AZ31 nanocomposites were successfully fabricated using the stir casting method by the addition of bulk aluminum and SiC nanoparticles as reinforcements. The following conclusions can be derived from the obtained results:

• The microstructure of Al-SiC nanocomposites showed the existence of discontinuous Mg₁₇Al₁₂ phases and a uniform distribution of SiC nanoparticles that affect the mechanical properties of nanocomposites.
• The hardness and YS strengths were enhanced with the increase in SiC nanoparticle content. The maximum obtained values were 51.37 HV and 109.07 MPa, respectively, which were attained for the AZ31-1SiC nanocomposite.

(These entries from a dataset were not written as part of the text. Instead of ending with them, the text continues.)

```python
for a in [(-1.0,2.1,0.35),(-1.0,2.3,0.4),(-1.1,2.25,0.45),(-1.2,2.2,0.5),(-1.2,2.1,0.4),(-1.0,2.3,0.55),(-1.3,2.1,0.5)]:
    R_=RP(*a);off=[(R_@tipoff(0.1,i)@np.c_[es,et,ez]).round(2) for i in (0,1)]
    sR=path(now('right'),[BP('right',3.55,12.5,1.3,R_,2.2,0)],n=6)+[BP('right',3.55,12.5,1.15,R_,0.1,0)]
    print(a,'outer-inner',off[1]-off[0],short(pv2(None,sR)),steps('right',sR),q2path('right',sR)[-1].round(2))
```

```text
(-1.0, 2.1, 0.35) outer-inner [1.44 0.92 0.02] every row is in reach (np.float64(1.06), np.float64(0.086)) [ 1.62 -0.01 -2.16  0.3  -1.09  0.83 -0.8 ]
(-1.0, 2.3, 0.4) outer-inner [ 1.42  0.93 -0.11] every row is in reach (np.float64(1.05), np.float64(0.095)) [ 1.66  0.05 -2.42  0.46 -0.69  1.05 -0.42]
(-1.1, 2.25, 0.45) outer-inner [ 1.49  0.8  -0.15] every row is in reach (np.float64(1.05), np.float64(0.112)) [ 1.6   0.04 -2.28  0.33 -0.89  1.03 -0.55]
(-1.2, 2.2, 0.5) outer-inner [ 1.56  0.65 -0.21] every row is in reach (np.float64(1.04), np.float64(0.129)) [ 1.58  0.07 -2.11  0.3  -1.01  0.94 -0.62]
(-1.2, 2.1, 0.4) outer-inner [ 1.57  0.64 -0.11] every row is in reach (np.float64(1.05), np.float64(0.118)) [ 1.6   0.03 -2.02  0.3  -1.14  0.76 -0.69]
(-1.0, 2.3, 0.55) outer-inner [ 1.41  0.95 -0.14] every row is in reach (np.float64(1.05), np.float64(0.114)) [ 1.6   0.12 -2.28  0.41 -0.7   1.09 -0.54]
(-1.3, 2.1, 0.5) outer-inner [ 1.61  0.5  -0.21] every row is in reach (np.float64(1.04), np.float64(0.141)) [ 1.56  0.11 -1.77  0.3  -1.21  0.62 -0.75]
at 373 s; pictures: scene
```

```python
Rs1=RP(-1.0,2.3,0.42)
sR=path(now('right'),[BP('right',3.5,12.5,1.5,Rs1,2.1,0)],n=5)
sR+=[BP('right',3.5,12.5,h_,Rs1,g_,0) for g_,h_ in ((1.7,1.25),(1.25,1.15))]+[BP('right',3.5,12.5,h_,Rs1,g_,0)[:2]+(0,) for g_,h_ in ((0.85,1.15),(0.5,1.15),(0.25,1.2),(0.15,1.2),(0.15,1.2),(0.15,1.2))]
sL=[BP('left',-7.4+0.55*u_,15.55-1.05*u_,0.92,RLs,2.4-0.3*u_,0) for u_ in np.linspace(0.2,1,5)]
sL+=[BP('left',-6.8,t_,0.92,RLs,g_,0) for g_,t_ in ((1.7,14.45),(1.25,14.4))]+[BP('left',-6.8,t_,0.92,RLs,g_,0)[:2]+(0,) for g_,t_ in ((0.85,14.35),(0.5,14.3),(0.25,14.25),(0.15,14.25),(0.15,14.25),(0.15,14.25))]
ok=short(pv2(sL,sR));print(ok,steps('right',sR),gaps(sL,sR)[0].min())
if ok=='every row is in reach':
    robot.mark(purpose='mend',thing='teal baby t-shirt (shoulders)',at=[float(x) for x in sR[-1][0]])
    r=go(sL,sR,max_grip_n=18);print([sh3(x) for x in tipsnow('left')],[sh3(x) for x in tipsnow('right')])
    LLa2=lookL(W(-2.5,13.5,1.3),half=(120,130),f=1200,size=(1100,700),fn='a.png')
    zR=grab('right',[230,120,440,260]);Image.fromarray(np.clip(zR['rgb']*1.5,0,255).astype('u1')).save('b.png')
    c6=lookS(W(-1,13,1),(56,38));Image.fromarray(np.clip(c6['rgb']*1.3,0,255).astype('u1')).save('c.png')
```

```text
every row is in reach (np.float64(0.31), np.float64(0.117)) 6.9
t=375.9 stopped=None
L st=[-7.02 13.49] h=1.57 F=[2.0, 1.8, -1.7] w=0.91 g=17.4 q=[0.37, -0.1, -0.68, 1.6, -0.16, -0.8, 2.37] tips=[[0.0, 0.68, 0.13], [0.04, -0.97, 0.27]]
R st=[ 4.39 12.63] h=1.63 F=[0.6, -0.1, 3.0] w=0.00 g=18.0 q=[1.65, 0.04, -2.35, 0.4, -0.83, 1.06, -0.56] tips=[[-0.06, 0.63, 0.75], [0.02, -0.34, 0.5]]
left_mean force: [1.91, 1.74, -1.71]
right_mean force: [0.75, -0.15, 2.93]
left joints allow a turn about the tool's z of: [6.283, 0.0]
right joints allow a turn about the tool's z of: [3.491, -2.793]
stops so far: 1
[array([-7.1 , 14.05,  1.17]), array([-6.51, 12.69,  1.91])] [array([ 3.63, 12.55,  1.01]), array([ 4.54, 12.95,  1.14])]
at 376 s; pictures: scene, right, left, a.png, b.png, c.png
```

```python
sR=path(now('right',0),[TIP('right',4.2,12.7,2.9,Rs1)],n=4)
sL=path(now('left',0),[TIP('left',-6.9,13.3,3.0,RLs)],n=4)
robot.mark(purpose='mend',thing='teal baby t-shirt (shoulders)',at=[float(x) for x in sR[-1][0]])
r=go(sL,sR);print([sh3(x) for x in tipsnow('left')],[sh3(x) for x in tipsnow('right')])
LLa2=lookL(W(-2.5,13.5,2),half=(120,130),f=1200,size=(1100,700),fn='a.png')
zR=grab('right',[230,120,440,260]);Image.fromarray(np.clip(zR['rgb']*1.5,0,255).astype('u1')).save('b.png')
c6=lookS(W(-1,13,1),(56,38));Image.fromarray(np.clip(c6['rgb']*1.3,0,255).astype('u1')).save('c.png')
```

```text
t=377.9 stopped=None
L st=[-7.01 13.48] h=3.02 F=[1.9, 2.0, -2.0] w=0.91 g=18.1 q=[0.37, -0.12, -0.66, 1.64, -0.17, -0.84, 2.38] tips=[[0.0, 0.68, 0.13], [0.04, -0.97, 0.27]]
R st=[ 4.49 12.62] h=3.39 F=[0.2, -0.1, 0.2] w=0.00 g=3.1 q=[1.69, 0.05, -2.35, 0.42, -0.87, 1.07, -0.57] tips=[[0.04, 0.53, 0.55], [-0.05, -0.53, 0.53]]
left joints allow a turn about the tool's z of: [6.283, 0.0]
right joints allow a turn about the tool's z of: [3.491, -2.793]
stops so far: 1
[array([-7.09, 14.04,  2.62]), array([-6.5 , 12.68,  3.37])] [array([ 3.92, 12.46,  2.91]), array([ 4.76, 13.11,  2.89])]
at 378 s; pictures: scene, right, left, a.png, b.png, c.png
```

The enhancement of the hardness and YS was attributed to the joint contribution of the CTE, elastic modulus, and the Orowan and load-transfer strengthening mechanisms.
• Wear tests revealed a decrease in weight loss with an increase in SiC content in AZ31-SiC nanocomposites. This behavior was also confirmed by 3D images of the worn surface. The fabricated nanocomposites showed wear behavior that was inversely proportional to the hardness, which was attributed to the abrasion wear mechanism.